The Hydra's narratives of shell shock have dominated the cultural memory of the war in Britain. Indeed, Craiglockhart was seminal in the construction, dominance and longevity of this narrative, often silencing other narratives of trauma.Footnote 127 As Alexander writes, in constructing a sense of collective trauma, ‘which narrative wins out is a matter of performative power … [and] effective performance depends upon more than creating powerful symbols. It is a matter also of material resources and demographics, which affect, even if they do not determine, what can be heard and who might listen.’Footnote 128 But the cultural memory of the war in Britain has focused on this trauma – both of individuals and the collective – of privileged people like those at Craiglockhart.

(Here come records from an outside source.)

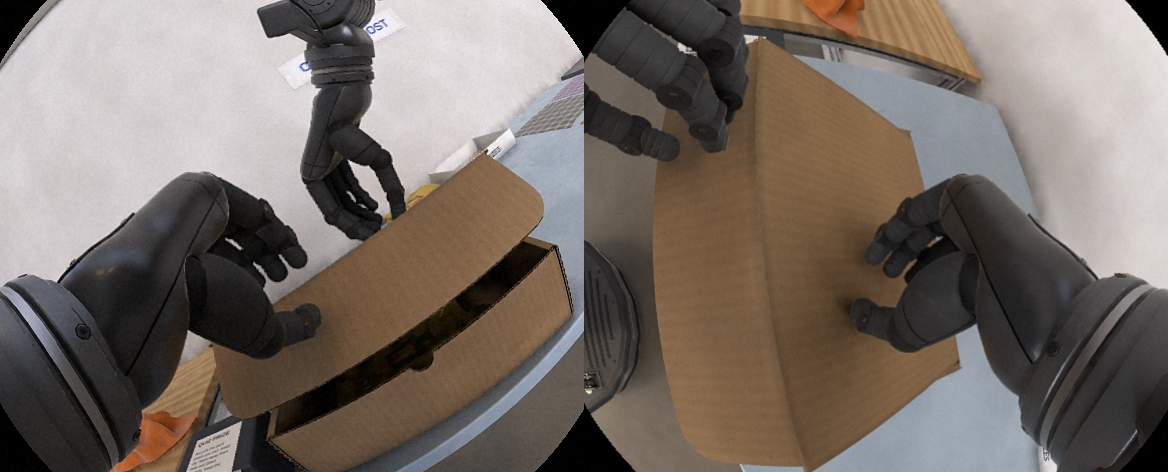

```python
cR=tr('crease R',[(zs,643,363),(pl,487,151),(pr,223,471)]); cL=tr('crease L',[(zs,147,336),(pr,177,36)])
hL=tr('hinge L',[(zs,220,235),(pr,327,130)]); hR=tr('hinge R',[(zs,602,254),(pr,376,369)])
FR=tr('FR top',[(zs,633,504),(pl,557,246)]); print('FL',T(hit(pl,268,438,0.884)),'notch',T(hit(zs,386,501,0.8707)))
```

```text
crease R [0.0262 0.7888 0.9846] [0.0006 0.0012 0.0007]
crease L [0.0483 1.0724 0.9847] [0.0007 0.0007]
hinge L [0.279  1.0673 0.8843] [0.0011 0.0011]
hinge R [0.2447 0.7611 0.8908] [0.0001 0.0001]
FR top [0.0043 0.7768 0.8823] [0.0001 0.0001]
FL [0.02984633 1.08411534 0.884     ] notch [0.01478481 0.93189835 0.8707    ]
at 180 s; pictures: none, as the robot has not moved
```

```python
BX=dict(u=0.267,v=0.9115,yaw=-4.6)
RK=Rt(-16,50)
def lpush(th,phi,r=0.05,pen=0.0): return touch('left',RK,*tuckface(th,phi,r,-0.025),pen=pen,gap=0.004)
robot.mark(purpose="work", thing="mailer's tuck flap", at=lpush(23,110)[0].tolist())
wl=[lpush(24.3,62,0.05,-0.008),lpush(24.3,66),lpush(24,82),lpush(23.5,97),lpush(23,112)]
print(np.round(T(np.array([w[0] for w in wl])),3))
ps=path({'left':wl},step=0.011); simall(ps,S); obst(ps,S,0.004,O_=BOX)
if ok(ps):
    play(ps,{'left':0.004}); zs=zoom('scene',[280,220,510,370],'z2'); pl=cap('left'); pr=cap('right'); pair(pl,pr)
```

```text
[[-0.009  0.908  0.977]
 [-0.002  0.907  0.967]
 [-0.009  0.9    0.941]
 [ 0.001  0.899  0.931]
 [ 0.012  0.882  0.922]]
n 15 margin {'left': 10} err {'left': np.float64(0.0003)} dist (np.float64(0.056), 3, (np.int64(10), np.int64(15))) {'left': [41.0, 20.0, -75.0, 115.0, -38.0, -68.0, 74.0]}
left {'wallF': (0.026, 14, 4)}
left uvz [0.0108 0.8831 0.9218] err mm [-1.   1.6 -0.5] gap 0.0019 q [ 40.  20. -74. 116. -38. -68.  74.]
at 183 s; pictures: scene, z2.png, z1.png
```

As Winter writes, ‘the imagery of the shell-shocked soldier became generalized after the Second World War’.Footnote 129 With its use of Owen's poetry and incredible popularity in post-World War II Britain, Benjamin Britten's War Requiem certainly contributed to this image.Footnote 130 And this imagery comes from the often disillusioned and ironic narratives of officer patients – primarily the war poets – that, as Shephard argues, embody the dramatic tradition favoured in the late twentieth century.Footnote 131 Thus, while ‘the years after the Armistice were a time when competing and contradictory narratives were elaborated, at times by different people’,Footnote 132 this narrative of the neurasthenic literary officer is the one that became central to Britain's contemporary cultural memory of the war. Moreover, the version of trauma that The Hydra legitimized has become the dominant mode of remembering the war in Britain up to the present. As Winter writes, ‘The Great War created categories which have framed much of the language we have used to describe the traumatic memories of victims of the Second World War, the Vietnam War and other conflicts’.Footnote 133
The characters of Miss Grieve and Peas Blossom, as well as poems like ‘Secret Music’ and ‘Phantasmagoria’, certainly bring colour and life to this dominant war narrative. And the ways in which music intertwined with traumatic experience and recovery at Craiglockhart adds nuance to how we might understand music's role in the cultural memory of the war, helping us to go beyond ‘Tipperary’ and ‘The Last Post’. But these tropes of healing and narrating trauma put forth in The Hydra clearly carry on today. Take the 2019 film 1917. Footnote 134 The music in it – from the representation of soldiers being transfixed, comforted and lured into battle by song, to the English pastoral style pervasive in Thomas Newman's score that conjures the idyllic pre-war pasts of the characters – retells familiar narratives found in The Hydra. Thus, Craiglockhart occupies a complicated position in the history of music and trauma. Its musical culture and ethos remain dominant in the popular imagination of the war today, overshadowing other voices and traumatic experiences of the war, and thus serving as yet another example of how class privilege dictates not only the construction of history but also trauma treatment in Britain. But, nevertheless, this musical culture and ethos, as represented in The Hydra, illuminate a pivotal moment in the history of intersections of music and trauma historically. Although rooted in nineteenth-century ideas about music, movement and narrativizing the past, Craiglockhart's soundscapes also put into motion twentieth-century discourse about the legitimacy of a trauma diagnosis, and the potential for music's role in recovery processes.